It's interesting because it's Grant Morrison's attempt at a definitive Judge Dredd. (Also, it looks like gold compared with the runs by Garth Ennis and Mark Millar that preceded it.) This was part of the Morrison/Millar "Summer Offensive", in which they took over 2000 AD for two months. Apparently, Morrison thought for ages about how to write Dredd... and then eventually made him a one-dimensional bastard.
I quite like it, but its plot's as one-dimensional as its anti-hero. Dredd sums it up when asked if he has a plan. "I got my plan right here!" he roars, club in hand. That's the general tone. Criminal ex-Judges from Titan prison colony take over Mega-City One, forcing the Judges into exile out in the Cursed Earth. Their leader is Grice and he's a psycho. (This is a sequel to Mark Millar's Purgatory, which concluded immediately before this began.)
You now know everything that matters. The plot is just various repetitions of tough people going to confront Grice without a plan and encountering a shit-kicking. This happens... uh, three or four times? One of those is even one of the baddies. The story's dumb as a post. It is, though, hard as nails. It's full of utter bastards who'll commit any kind of murderous act. They'll break your jaw and smash your ribs with a sledgehammer. They'll repeatedly smash McGruder's face into the floor, then strap her to a bike and send her plunging off the city wall.
As bad as any of them is Dredd. He does the following:
(a) He shoots a man (normal for Dredd) with an incendiary bullet (yow). Burns him alive. That's his first kill in the story.
(b) The convicts take a prisoner who'll die if Dredd doesn't surrender. He's not interested. "Osterwold's one of the best, Judge Bhaji. She knows the rules." Result: she's chained to four motorbikes that drive off in opposite directions.
(c) On abandoning the Grand Hall of Justice, our heroes realise that they don't want to leave everyone in the iso-cells for Grice to free. Dredd's solution: "This qualifies as an emergency situation. We flood the cubes." (One drowning victim's last words are that it was only a parking offence, for Grud's sake.)
(d) It's the end and the right anti-heroes have won. The convicts are heading back to Titan.

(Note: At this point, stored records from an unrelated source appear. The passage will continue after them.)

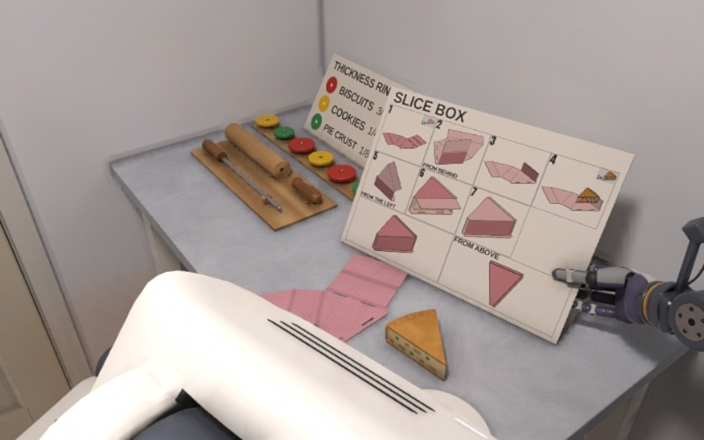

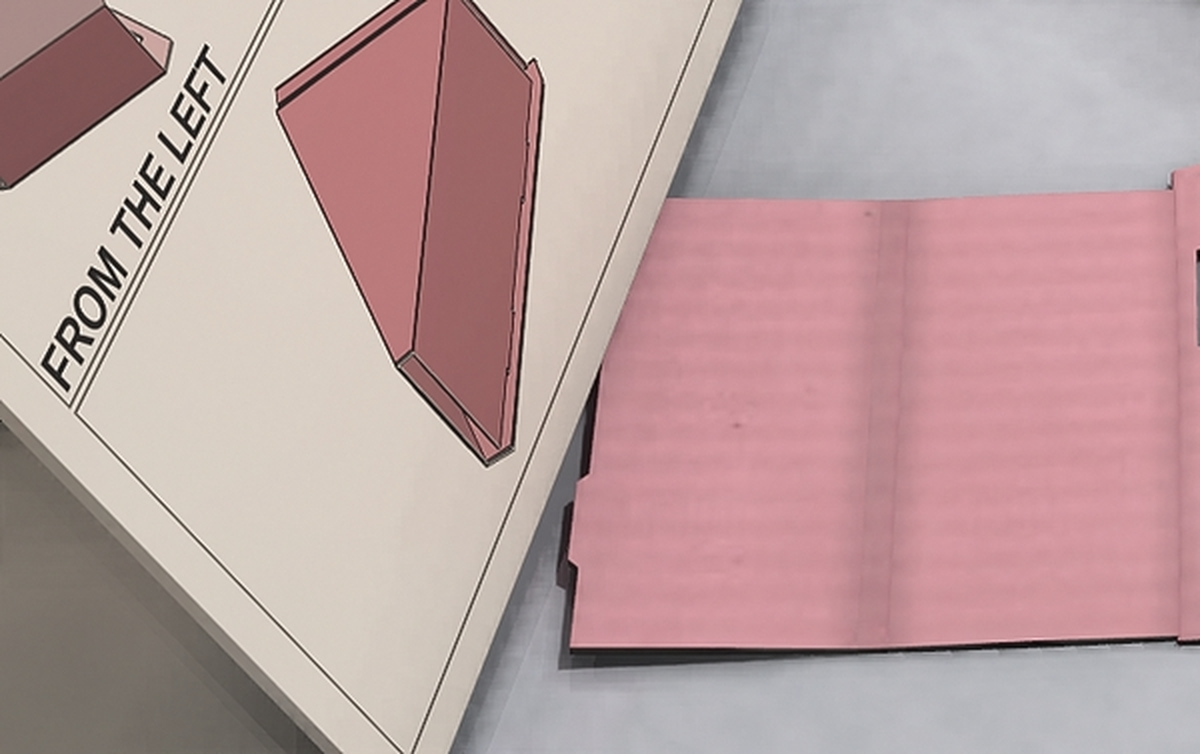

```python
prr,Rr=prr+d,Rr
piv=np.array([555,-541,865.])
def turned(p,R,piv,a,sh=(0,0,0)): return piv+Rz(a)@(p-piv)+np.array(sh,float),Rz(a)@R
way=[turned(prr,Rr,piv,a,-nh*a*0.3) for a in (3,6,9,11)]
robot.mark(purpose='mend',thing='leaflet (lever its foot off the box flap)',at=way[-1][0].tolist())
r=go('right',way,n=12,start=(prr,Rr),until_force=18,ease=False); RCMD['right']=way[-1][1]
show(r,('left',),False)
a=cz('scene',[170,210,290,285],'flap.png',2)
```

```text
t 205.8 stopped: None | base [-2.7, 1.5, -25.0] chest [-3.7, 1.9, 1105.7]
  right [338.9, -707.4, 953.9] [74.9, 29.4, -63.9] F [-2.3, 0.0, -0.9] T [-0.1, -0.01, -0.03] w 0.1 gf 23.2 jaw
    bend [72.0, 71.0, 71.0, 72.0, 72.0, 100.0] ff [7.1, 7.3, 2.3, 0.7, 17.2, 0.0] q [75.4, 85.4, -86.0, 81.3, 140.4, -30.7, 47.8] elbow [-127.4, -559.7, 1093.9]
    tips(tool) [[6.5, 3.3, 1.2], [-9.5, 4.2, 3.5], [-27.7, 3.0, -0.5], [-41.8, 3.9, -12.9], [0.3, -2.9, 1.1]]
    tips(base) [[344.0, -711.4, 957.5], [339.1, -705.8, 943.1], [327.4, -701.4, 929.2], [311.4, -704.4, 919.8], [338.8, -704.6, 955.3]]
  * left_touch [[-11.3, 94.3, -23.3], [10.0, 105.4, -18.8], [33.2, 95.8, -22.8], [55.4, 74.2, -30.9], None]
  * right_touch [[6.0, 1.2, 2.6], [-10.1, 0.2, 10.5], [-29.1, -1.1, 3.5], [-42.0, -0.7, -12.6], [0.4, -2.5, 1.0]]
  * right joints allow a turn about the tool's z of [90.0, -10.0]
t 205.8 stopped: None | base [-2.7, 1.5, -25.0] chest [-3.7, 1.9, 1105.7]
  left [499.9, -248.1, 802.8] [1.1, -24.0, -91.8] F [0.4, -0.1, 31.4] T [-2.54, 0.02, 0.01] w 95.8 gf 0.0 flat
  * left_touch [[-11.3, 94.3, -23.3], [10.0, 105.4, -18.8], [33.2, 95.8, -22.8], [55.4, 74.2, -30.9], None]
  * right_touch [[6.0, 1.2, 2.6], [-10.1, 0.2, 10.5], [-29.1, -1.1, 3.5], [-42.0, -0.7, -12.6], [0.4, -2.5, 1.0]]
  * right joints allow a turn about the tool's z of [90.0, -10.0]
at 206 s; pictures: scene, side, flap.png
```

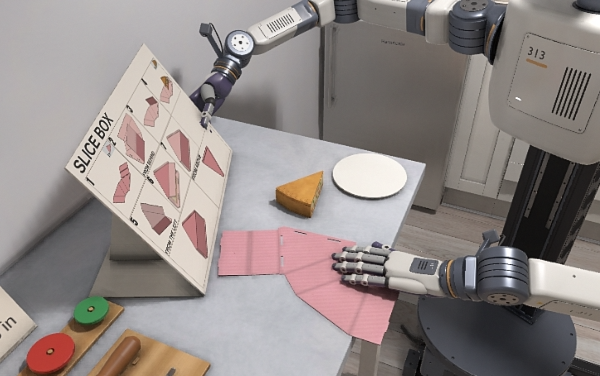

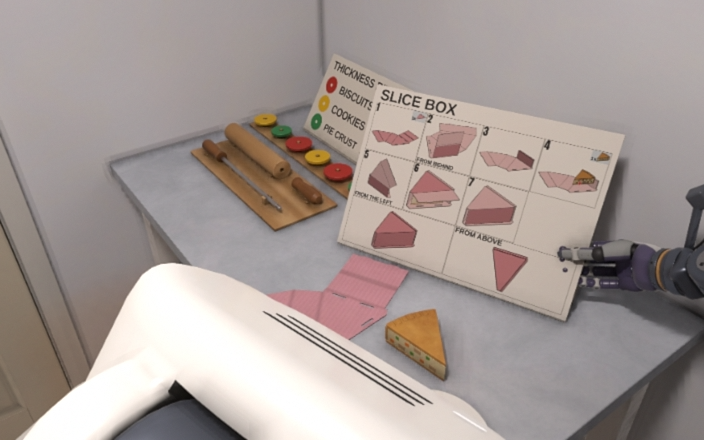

Unfortunately, security's just been torn to shreds up there, so won't they all just escape again? "I thought of that," says Dredd and presses a button. BOOM. Ship explodes. Problem solved. Frankly, though, this is feeble compared with this story's other bastard actions, so as a final punchline it's underwhelming.
The other interesting thing here is Morrison's use of Dredd lore. He builds set pieces around the Judges' exotic bullet types (incendiary, armour piercing, etc.), the remote-controlled Lawmaster bikes and even Walter the Wobot.
I quite like this story, but it's in a half-and-half zone. As a Judge Dredd epic (i.e. ignoring its off-world prequel), it's too short and simple to stand comparison with stories like The Apocalypse War, Necropolis, etc. It's resolved too easily for a story that kicks the Judges out of Mega-City One itself. There's lots of juicy ultra-violence and Dredd nearly gets killed, but ultimately it lacks the weight of even Judge Dredd vs. Aliens. That said, though, Purgatory and Inferno together lasted twenty weeks, which is more substantial. As for its extreme content... well, it's violent, yes, but this is 2000 AD. John Wagner's done all this before, and better. Look at what Morrison achieves with Walter the Wobot, for instance. (Answer: very little.) I love Walter and I was delighted to see him, but Wagner would have made his appearance funnier and/or more meaningful.
The "Purgatory-Inferno" double-header is still fun, though. You could do worse.